Rebuilding my identity from 'data' to 'data and AI'
AI
An enterprise architect's journey from traditional data architecture to building modern systems where deterministic pipelines and agentic LLMs cooperate.
For years, my professional gravity was data. My world was schemas and pipelines—deterministic systems built for correctness. Then AI arrived, not as a new tool to learn, but as a new kind of physics with different rules. Integrating it was more than a technical challenge; it required rebuilding a professional identity forged over two decades.
The label "data architect" started to feel incomplete. It described a world of knowable, testable logic. But the systems I build now must handle both deterministic facts and probabilistic reasoning.
From Deterministic to Probabilistic
My comfort zone was the structured world of SQL, ACID compliance, and idempotent operations. The goal was to build durable, boring systems that worked flawlessly at 3 AM when a critical business report was due. When large language models entered the mainstream, my first instinct was to fit them into this old map. This was a category error.
Trying to manage a probabilistic system with the mental models for a relational database is a recipe for frustration. The initial failure I saw—in my own thinking and across the industry—was treating an LLM as a drop-in replacement for a deterministic component. We'd expect perfectly structured JSON every time without building the necessary validation and retry logic. We'd expect factual precision without giving the model the tools to query a real database. The old map led us to expect a familiar reliability from a fundamentally new technology.
The 'Bolt-On' Phase
The next logical step was what I call the "bolt-on" phase. Here, we append AI to the side of existing systems. A classic data pipeline runs, and at the very end, it makes a one-way call to a model. For example, taking structured product descriptions, pushing them through an embedding model, and loading the vectors into a database for semantic search. It works, and it can deliver value.
But architecturally, it’s shallow. The data system and the AI system are strangers. The data pipeline doesn't know what a "good" embedding is, and the AI system can't influence its upstream data sources.
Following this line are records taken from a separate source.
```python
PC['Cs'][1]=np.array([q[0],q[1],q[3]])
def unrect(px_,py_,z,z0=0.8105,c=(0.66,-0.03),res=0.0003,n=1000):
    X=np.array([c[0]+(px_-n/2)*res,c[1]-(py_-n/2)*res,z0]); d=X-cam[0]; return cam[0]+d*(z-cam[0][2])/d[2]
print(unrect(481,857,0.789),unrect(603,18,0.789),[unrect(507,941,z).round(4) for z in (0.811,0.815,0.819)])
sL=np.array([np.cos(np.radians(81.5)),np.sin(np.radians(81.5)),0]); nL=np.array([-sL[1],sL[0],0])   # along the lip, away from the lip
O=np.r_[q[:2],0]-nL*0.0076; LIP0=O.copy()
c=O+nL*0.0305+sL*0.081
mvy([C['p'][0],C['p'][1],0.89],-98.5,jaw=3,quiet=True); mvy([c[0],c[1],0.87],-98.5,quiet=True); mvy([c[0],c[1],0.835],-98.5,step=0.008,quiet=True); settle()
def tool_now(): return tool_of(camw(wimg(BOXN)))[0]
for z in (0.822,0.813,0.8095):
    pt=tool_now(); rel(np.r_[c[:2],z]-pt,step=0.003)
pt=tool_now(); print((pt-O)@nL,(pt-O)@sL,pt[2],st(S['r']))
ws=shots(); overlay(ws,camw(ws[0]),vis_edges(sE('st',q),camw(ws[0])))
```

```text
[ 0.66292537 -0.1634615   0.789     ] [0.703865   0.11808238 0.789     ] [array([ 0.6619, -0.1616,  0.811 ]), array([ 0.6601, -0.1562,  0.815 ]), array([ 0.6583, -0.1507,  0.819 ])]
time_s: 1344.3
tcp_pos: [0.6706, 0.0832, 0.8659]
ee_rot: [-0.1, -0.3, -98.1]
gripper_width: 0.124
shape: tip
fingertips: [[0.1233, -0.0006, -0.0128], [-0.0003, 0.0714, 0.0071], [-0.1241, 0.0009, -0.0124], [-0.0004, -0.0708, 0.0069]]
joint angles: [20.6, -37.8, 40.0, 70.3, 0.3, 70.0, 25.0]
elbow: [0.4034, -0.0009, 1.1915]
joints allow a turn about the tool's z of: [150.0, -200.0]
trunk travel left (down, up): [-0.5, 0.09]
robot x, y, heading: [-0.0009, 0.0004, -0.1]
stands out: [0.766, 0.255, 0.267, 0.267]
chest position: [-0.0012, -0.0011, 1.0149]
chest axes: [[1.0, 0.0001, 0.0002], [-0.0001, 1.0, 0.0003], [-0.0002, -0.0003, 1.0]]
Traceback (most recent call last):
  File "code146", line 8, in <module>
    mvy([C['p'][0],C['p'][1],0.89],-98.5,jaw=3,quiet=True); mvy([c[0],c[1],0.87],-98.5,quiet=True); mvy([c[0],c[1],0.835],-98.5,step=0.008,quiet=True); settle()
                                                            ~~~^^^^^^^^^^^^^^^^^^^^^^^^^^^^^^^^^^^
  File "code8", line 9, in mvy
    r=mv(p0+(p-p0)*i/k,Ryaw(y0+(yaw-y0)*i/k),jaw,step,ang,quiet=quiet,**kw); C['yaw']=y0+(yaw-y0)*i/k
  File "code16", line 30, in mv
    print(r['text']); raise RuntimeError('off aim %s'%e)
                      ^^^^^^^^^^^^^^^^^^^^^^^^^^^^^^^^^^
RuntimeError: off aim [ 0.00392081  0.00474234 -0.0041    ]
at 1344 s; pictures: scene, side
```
This pattern is seductive because it isolates the "weird" AI part from the "safe" deterministic core. It minimizes risk, but it also minimizes potential.
A Cooperative Architecture
The identity shift crystalized for me when I stopped designing one-way flows and started designing cooperative systems. In this model, deterministic and agentic components are peers, each playing to its strengths. It reminds me of Andrej Karpathy's point in his "State of GPT" talk, where he frames LLMs as a fast, intuitive "System 1" brain. For reliable outputs, they need to be coupled with a slow, deliberate "System 2"—which, in our world, is code and deterministic data APIs.
Consider answering a question like, "How did our top product sales in Europe compare to marketing spend last quarter?" A cooperative system works differently than a simple RAG pipeline:
- An agentic orchestrator parses the user's intent. It identifies the need for two specific, factual pieces of data.
- It calls two separate, deterministic tools. The first is a hardened API that executes a SQL query against the sales warehouse. The second queries the marketing spend database.
- These tools return structured, accurate data—JSON objects, not guesses.
- Only now does the LLM do what it excels at: taking these factual inputs and synthesizing a plain-language summary.
Here, the deterministic pipeline provides the facts. The agentic model provides the reasoning and interface. My role is no longer just building the pipeline; it's designing the entire chassis that lets them cooperate safely.
Building for the Seam
This new identity isn't about knowing a few AI libraries. The real craft is in understanding the trade-offs at the seam between these two worlds. It's having the production experience to ask the right questions about any new feature:
- Which part demands absolute, deterministic correctness? Build that with boring code and a SQL database.
- Which part requires flexibility or semantic understanding? That's a job for an LLM-powered agent.
- How will we handle failure when the probabilistic part returns a low-confidence answer? Do we fall back to a deterministic path or ask for clarification?
- What are the cost curves? A complex SQL query has a different cost profile than a call to a powerful proprietary model. Which is appropriate here?
My background in data engineering isn't a legacy to overcome. It is the foundation for building reliable AI systems because I understand the unglamorous truths of data quality, latency, and cost that slick demos ignore. For any data professional feeling this shift, the path forward is to build. Start with a small, integrated system that forces you to confront these architectural seams. That is where the real learning happens.